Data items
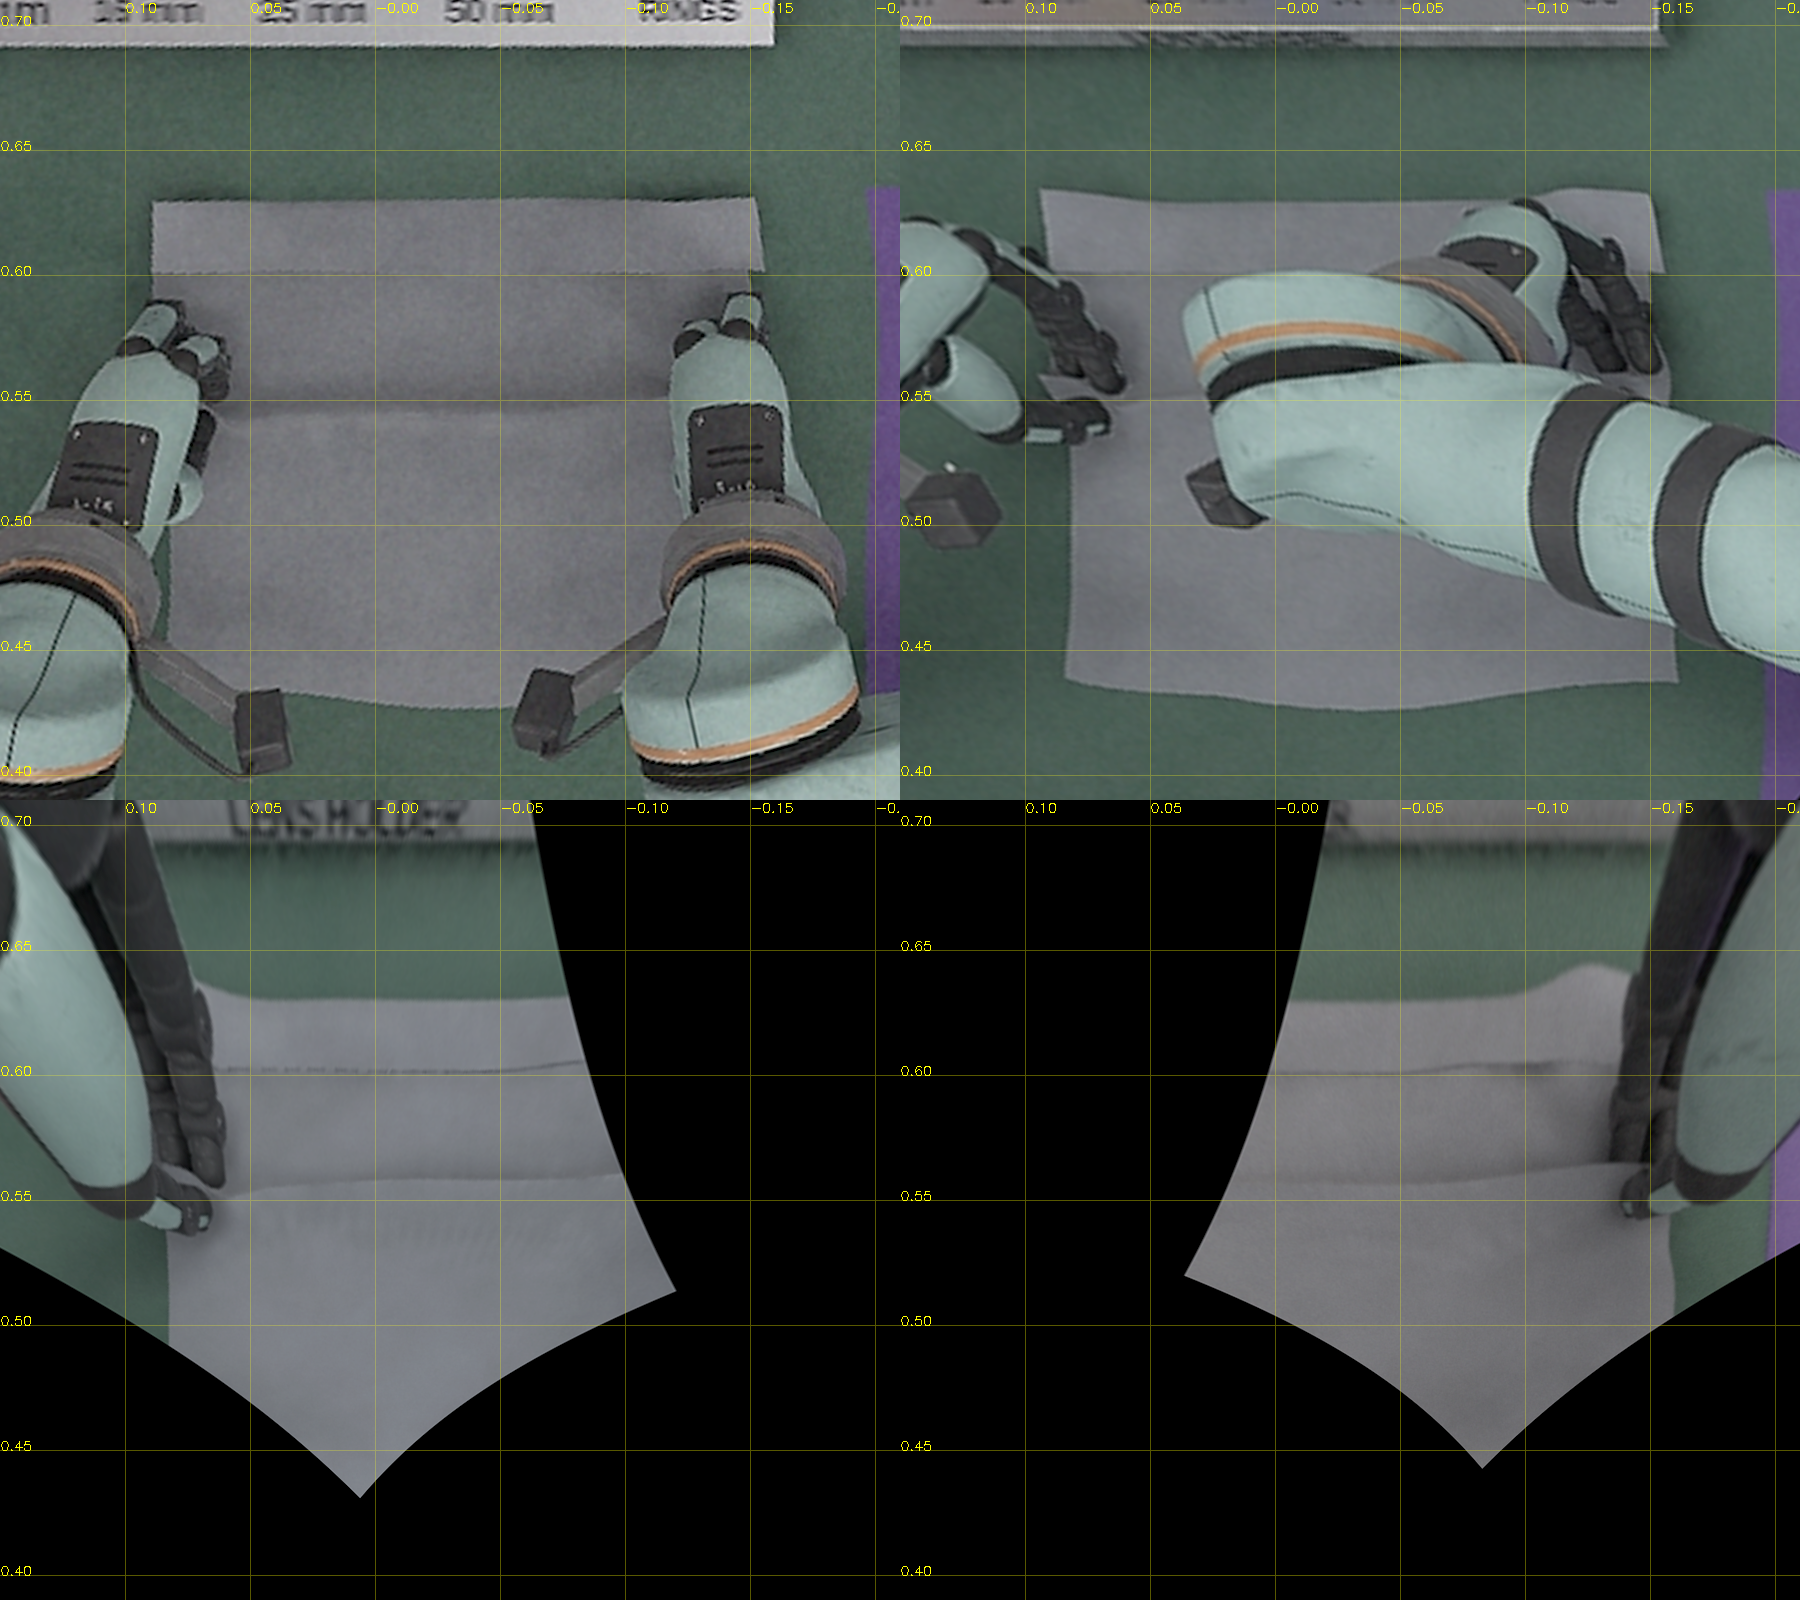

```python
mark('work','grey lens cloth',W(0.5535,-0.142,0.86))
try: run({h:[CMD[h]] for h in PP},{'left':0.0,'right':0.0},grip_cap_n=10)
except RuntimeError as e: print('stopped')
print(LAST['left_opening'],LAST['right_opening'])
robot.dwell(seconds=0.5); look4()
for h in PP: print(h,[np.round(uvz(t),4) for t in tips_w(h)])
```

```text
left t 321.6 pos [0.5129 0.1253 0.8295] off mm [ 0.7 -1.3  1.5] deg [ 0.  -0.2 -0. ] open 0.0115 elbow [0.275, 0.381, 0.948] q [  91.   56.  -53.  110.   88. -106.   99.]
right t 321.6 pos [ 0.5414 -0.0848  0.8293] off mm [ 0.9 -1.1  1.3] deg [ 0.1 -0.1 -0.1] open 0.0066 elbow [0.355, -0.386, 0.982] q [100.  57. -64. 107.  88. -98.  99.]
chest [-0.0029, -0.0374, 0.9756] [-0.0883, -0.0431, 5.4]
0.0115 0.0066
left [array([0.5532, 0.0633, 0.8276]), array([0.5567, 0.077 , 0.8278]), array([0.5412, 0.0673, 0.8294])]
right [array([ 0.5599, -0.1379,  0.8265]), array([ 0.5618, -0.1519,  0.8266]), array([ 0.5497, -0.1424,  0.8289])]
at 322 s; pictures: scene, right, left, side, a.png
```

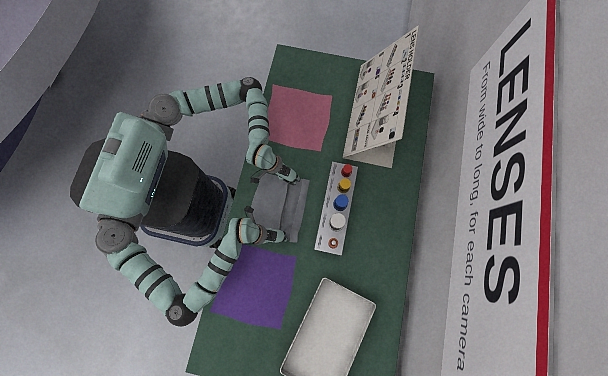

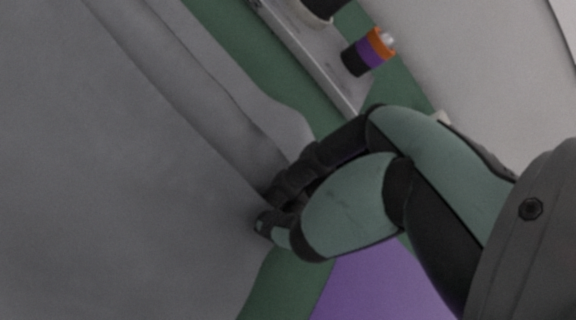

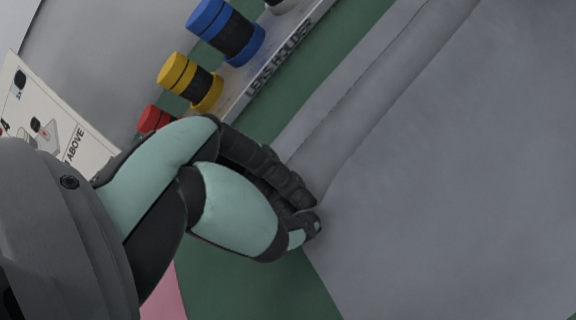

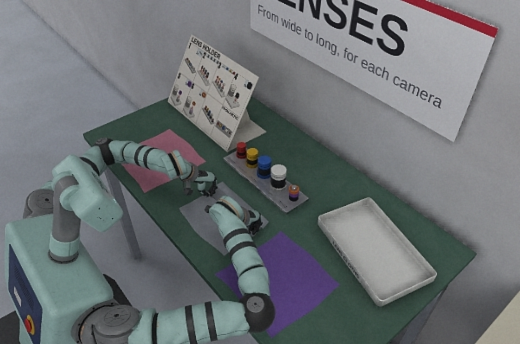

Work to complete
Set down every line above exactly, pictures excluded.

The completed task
```python
mark('work','grey lens cloth',W(0.5535,-0.142,0.86))
try: run({h:[CMD[h]] for h in PP},{'left':0.0,'right':0.0},grip_cap_n=10)
except RuntimeError as e: print('stopped')
print(LAST['left_opening'],LAST['right_opening'])
robot.dwell(seconds=0.5); look4()
for h in PP: print(h,[np.round(uvz(t),4) for t in tips_w(h)])
```

```text
left t 321.6 pos [0.5129 0.1253 0.8295] off mm [ 0.7 -1.3  1.5] deg [ 0.  -0.2 -0. ] open 0.0115 elbow [0.275, 0.381, 0.948] q [  91.   56.  -53.  110.   88. -106.   99.]
right t 321.6 pos [ 0.5414 -0.0848  0.8293] off mm [ 0.9 -1.1  1.3] deg [ 0.1 -0.1 -0.1] open 0.0066 elbow [0.355, -0.386, 0.982] q [100.  57. -64. 107.  88. -98.  99.]
chest [-0.0029, -0.0374, 0.9756] [-0.0883, -0.0431, 5.4]
0.0115 0.0066
left [array([0.5532, 0.0633, 0.8276]), array([0.5567, 0.077 , 0.8278]), array([0.5412, 0.0673, 0.8294])]
right [array([ 0.5599, -0.1379,  0.8265]), array([ 0.5618, -0.1519,  0.8266]), array([ 0.5497, -0.1424,  0.8289])]
at 322 s; pictures: scene, right, left, side, a.png
```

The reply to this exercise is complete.